第12話 暇
「サッカー出来ないのって時間潰せないな」
「修斗くんって本当にサッカー以外しないよね」
「あの時からずっとやってたから、呼吸みたいなものだよね」
「生命活動と同率に考えるのは少し異常だよ?」
美咲から少し引かれた気がするが、こればかりは仕方ない。
物心着く頃からやっていたサッカーは、今や辞めたくても辞められない。
「あら、美咲ちゃんも来てたのね」
「修斗くんのお母さん、お邪魔しています」
「もー、前も言ったけど私の事は翠ちゃんでいいのよ〜」
俺の母さんは自身のあだ名である翠ちゃん(すいちゃん)と呼んで欲しいらしく、凄く笑顔で詰め寄っていた。
「え、えっと、翠ちゃん?」
「そーそー、翠ちゃん。と、いけないいけない。修斗、先生には許可とったから家帰るわよ〜」
「あれ?今日は病院じゃなかったの?」
病院の先生からは今日大丈夫そうなら、明日から学校行って良いって言われたんだけど、なんか話したのかな?

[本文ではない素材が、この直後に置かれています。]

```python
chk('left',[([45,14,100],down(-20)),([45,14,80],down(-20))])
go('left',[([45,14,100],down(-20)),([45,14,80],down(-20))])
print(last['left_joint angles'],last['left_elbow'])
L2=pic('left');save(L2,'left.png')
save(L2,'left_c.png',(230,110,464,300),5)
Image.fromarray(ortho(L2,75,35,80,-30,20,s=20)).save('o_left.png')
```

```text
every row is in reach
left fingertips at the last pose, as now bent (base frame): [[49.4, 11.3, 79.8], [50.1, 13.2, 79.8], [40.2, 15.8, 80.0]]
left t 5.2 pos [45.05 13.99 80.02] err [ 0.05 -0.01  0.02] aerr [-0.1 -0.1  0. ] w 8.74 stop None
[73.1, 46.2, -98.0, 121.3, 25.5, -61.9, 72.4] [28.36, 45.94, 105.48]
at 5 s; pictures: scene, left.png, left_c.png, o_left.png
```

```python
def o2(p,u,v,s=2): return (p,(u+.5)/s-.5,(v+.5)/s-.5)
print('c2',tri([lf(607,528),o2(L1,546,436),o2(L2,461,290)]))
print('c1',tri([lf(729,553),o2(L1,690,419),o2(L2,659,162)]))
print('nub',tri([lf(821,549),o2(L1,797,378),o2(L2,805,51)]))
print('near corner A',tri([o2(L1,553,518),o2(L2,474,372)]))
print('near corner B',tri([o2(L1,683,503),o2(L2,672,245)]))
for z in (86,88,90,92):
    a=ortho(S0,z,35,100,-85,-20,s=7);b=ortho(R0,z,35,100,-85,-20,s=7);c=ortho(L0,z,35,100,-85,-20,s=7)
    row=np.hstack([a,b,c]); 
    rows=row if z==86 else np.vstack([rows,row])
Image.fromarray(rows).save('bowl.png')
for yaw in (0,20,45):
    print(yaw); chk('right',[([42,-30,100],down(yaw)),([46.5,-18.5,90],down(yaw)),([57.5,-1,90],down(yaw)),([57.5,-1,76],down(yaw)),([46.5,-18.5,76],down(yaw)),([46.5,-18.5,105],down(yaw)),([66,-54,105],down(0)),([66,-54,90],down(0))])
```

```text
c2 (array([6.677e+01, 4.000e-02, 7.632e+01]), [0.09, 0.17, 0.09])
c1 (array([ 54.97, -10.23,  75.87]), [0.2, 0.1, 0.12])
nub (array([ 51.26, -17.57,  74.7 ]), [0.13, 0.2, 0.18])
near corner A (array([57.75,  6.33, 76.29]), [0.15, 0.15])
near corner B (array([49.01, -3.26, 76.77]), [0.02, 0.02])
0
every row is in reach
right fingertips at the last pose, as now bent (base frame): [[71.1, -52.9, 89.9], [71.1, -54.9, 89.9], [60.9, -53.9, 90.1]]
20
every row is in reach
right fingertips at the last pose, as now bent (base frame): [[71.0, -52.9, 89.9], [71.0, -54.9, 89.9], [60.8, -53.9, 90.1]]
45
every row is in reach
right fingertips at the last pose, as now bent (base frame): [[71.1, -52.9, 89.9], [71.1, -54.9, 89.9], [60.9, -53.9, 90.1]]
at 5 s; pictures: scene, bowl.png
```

「別に安静にするなら大丈夫って、ついでに美咲ちゃんも家に来なさいな」
「え?でもお邪魔になってしまうのでは...」
「邪魔なんてないない。美咲ちゃんの親御さんには許可を取ったから、泊まってっていいわよ?」
「え?ヤグザの事務所に電話かけたの?」
許可ってそれくらいしかないよな。
だとしたらこの母親、肝が据わりすぎてる気がするんだけど...
「いやいや、まさか。今回の件のお詫びですってお金もってきたものだから、代わりに美咲ちゃん泊めて良いですか?って聞いたのよ」
まさかの想像の斜め上、直で言ってたよこの母親、これには美咲をびっくりしすぎて口を開けて固まっていた。
「あっ、えっと、家の人が失礼しました」
「ん?気にしないわよ。吉原組って危ないことしないのは知ってるからね」
俺、専業主婦のはずの母さんが怖くなってきた。
実はどこかの組長の母でしたとかないよね?
「母さんって何者?」
「え?普通の専業主婦だけど?今は」
今は?今はって言った?この母親!?
昔はなんだったの?ちょっと父さんに聞いてみよう。
「えっと、お邪魔じゃないなら是非お願い...します」
ほら、美咲もなんか怯えてるじゃん。
聞いた事ないってヤクザのそれも組長の娘をビビらせる専業主婦って...
そんな一悶着ありながらも、母さんの運転で俺は家へと戻ることが出来た。
「で、何で美咲を泊めるなんて話になったんだ?」
「あー、なんか拉致られるくらいの事が起きるなら、美咲ちゃんも危ないかなと思って、落ち着くまでは私の家で匿いますって言ったら、是非って」
「その言い方だとこれからずっと泊まるみたいになってない?」
「そう言ったじゃない?」
「少なくとも俺は聞いてない。多分美咲も聞いてない」
隣に座ってる美咲を見ると首を縦に振っていたので、美咲も聞いていなかったようだ。
「美咲ちゃんがどうしても嫌だって言うなら、無しにするけれど?美咲ちゃんみたいな可愛い子が、こんなサッカー馬鹿と暮らすって罰ゲームだろうし...」
「おい、ちょっと待て母さん。サッカー馬鹿はまだしも罰ゲームは言い過ぎじゃない?」
「そうだったわね。実刑判決かしら?」
更に言い草が酷くなった母さんにため息をこぼしていると、美咲がいつもより大きな声を出していた。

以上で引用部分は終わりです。